Конечно, поэзия сентименталистов нарушила ценностную ориентацию жанров, закрепленную старой жанровой системой. С периферии ее на первый план выдвинулась элегия и послание. Элегия сделалась главенствующим жанром, а ее поэтика обрела способность проникать в другие жанровые владения. Несмотря на то что ко времени лицейского Пушкина «„естественная поза“ карамзинистов уже была близка к тому, чтобы обнаружилась условность ее»[36], для элегического жанра еще не наступила пора заката. Жуковский предельно субъективировал элегию, обогатил ее полнотою и сложностью психологического содержания, мелодически оснастил ее ритмико-интонационную систему. Элегия перестроилась. Но то была перестройка в пределах жанра, выявившая его новые возможности, а значит, и упрочившая на определенный срок его жизнеспособность. Жанровая сфера ранней романтической элегии — по-прежнему область душевных стихий, претендующих на универсальность. Ведь лирическое переживание Жуковского стремилось утвердить себя в качестве некоей идеальной нормы душевного бытия. За точку отсчета ценностей Жуковский берет мир неповторимо индивидуальной души. Но душа эта в его изображении оказывается равновеликой любому сознанию, устремленному к идеалу. Лирическое переживание Жуковского как бы заинтересовано поисками элементарных основ, заключенных в душе каждого человека. Создается своего рода эталон душевной жизни, способный противостоять дурной и прозаической реальности[37]. Элегия сохраняет устойчивость своих жанровых границ до тех пор, пока она настаивает на принципиальной всеобщности воплощаемых эмоций, пока она возводит в абсолют либо гармоническую полноту душевного бытия (вариант Жуковского), либо его внутреннюю разорванность и противоречивость (вариант философских элегий Баратынского). На какой бы почве ни вырастала эта элегическая универсализация чувства — и в том, и в другом случае в структуре лирического образа общее господствует над индивидуальным, устойчивое над мгновенным, рефлективное над непосредственным.
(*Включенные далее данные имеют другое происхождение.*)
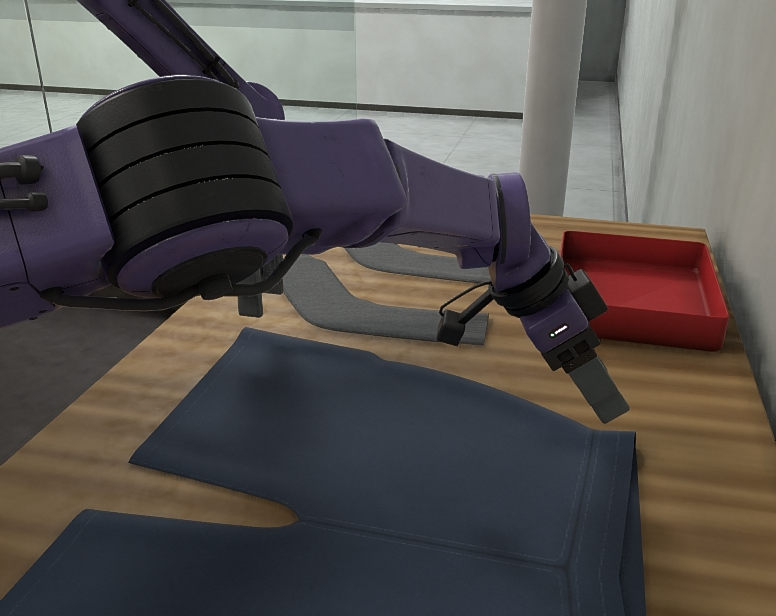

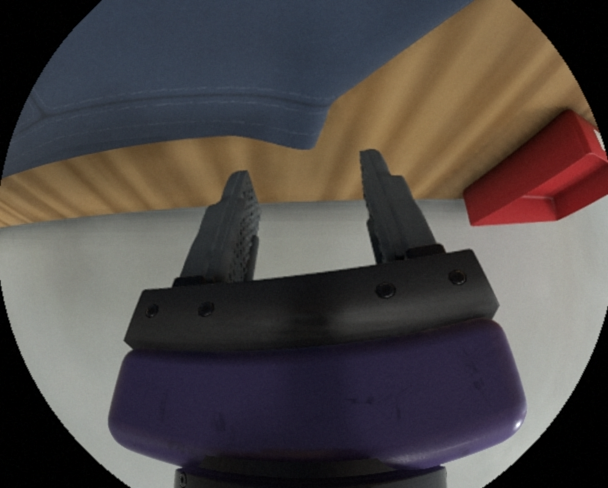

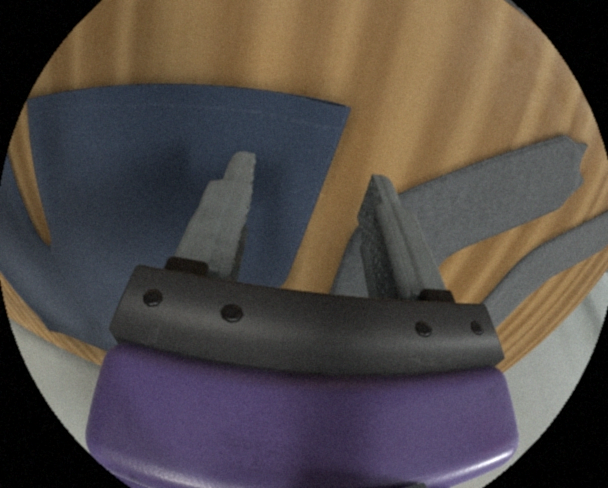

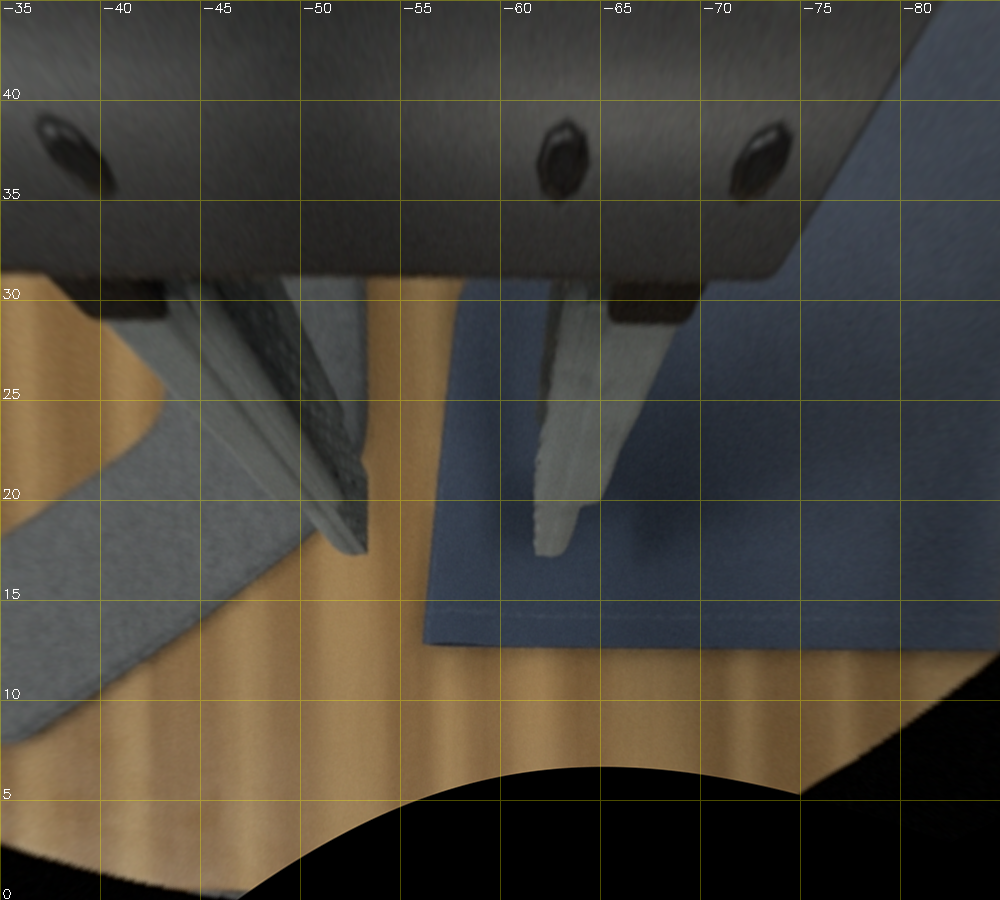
Жанровые устои элегии начинают рушиться тогда, когда поэзия устанавливает художественный контакт с исторически конкретной, неповторимо-индивидуальной, подвижной и противоречивой сферой современного сознания. В лирике 20-х годов она становится «призмой», по-новому преломляющей круг элегических эмоций. Неделимое и монолитное в душевном мире, с точки зрения прежней элегии, теперь оказывается дробным, исполненным оттенков и градаций, бесконечно богатым. Достаточно вспомнить, к примеру, какой многогранной и обогащенной предстает в лирике Пушкина и Баратынского начала 20-х годов старая вполне традиционная элегическая эмоция «разочарования». Эта эмоция переключается на разные пласты душевного опыта: из философской она смещается в историко-социальную сферу, из социальной — в интимно-психологическую («демонический цикл» Пушкина 1823 года). В итоге романтическое разочарование предстает как всеобъемлющая реакция на мир. Но ее всеобъемлемость уже иного, не отвлеченно-универсального свойства, запрограммированного жанровым каноном. За нею чувствуются конкретно-исторические истоки, уровень мышления современной личности, отважившейся на радикальную переоценку ценностей. К тому же пушкинское разочарование начала 20-х годов внутренне активно, связано с поисками веры. В нем отразился сложный духовный процесс, исходный пункт которого — крушение прежних устоев жизнеощущения, конечная цель — обретение новой веры, учитывающей всю глубину жизненных противоречий.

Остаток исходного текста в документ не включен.